Jane

Written by Jason Solomans

Extraordinary footage only recently discovered in the National Geographic vaults has enabled the verdant splendour of this new documentary about ape activist Jane Goodall.

She stars in her own wonderful adventure, put together by director Brett Morgen (who did such a good job of the rambunctious Hollywood doc The Kid Stays in the Picture that it was turned into a play recently). Jane is a far less flamboyant affair, but casts Goodall as her own jungle hero, the Tarzan figure of her own childhood dreams while climbing trees in her Bournemouth garden.

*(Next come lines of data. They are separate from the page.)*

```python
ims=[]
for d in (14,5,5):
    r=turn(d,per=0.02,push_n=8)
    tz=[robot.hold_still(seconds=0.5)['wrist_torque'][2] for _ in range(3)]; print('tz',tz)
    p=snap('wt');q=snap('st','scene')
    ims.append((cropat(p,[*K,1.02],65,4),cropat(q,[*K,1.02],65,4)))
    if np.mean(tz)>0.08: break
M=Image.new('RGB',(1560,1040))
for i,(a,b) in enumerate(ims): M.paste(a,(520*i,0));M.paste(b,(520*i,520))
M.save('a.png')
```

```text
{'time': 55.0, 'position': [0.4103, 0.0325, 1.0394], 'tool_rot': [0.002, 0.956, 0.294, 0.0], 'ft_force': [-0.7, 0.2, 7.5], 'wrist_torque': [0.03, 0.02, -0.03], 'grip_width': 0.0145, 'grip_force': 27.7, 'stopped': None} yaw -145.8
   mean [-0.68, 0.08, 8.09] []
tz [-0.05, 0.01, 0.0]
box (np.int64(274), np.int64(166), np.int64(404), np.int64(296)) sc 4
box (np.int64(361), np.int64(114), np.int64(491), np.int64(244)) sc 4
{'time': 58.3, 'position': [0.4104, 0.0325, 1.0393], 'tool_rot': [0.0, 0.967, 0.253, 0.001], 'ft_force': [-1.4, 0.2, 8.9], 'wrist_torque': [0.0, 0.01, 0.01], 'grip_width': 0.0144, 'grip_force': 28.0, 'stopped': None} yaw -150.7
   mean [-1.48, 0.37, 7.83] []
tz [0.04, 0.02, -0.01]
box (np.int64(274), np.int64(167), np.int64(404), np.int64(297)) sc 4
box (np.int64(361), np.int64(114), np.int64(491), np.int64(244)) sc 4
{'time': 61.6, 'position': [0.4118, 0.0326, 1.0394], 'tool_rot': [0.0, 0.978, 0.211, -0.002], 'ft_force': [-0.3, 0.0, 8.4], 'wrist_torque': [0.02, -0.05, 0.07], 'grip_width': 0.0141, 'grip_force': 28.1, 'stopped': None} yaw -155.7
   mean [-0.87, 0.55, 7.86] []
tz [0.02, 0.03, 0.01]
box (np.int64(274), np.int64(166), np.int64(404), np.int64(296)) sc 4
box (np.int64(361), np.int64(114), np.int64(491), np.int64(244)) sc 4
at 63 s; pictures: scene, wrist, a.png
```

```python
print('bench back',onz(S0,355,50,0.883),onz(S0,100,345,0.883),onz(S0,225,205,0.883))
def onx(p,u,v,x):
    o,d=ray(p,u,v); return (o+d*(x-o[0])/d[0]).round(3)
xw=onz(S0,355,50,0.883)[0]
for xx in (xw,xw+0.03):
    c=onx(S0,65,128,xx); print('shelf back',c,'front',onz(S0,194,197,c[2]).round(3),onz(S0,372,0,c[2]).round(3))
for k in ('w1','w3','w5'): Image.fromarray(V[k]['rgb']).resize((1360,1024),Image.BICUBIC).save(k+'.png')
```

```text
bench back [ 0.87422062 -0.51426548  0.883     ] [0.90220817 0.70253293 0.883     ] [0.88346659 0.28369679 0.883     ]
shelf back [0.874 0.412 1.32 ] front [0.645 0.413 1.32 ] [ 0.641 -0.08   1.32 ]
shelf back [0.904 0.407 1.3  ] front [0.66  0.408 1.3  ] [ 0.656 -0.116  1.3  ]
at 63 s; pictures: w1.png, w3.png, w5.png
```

Initially a secretary, she sets forth in her khaki shorts and ponytail to observe the apes in Gombe, Tanzania, and after a long time in the jungle with binoculars finally observes a breakthrough when she spots the chimps fashioning tools out of twigs to dig termites out of the trunks and mounds. The ‘object modification’ was a truly groundbreaking discovery that shocked the world when she telegrammed it through.
It changed the definition of man for many and resulted in some objectification of its own as the press frothed about this ‘comely’ Miss, who was ‘pert’ and ‘beautiful’.

Indeed, Jane is striking – her eyes green, her lips red as she gazes at the chimps amid the lush foliage. ‘I was sure a thinking, reasoning, personality stared back at me,’ she remarks in voice-over.

But this isn’t just a story of Jungle Jane – it’s a story about a woman’s ambition and career. She is initially lumbered with derring-do wildlife photographer Hugo van Lawick and says she didn’t want anyone joining her in her paradise. And he smoked, which she really didn’t like. But it became clear
as they worked together, she says, ‘that I was a subject of interest as much as the chimps’.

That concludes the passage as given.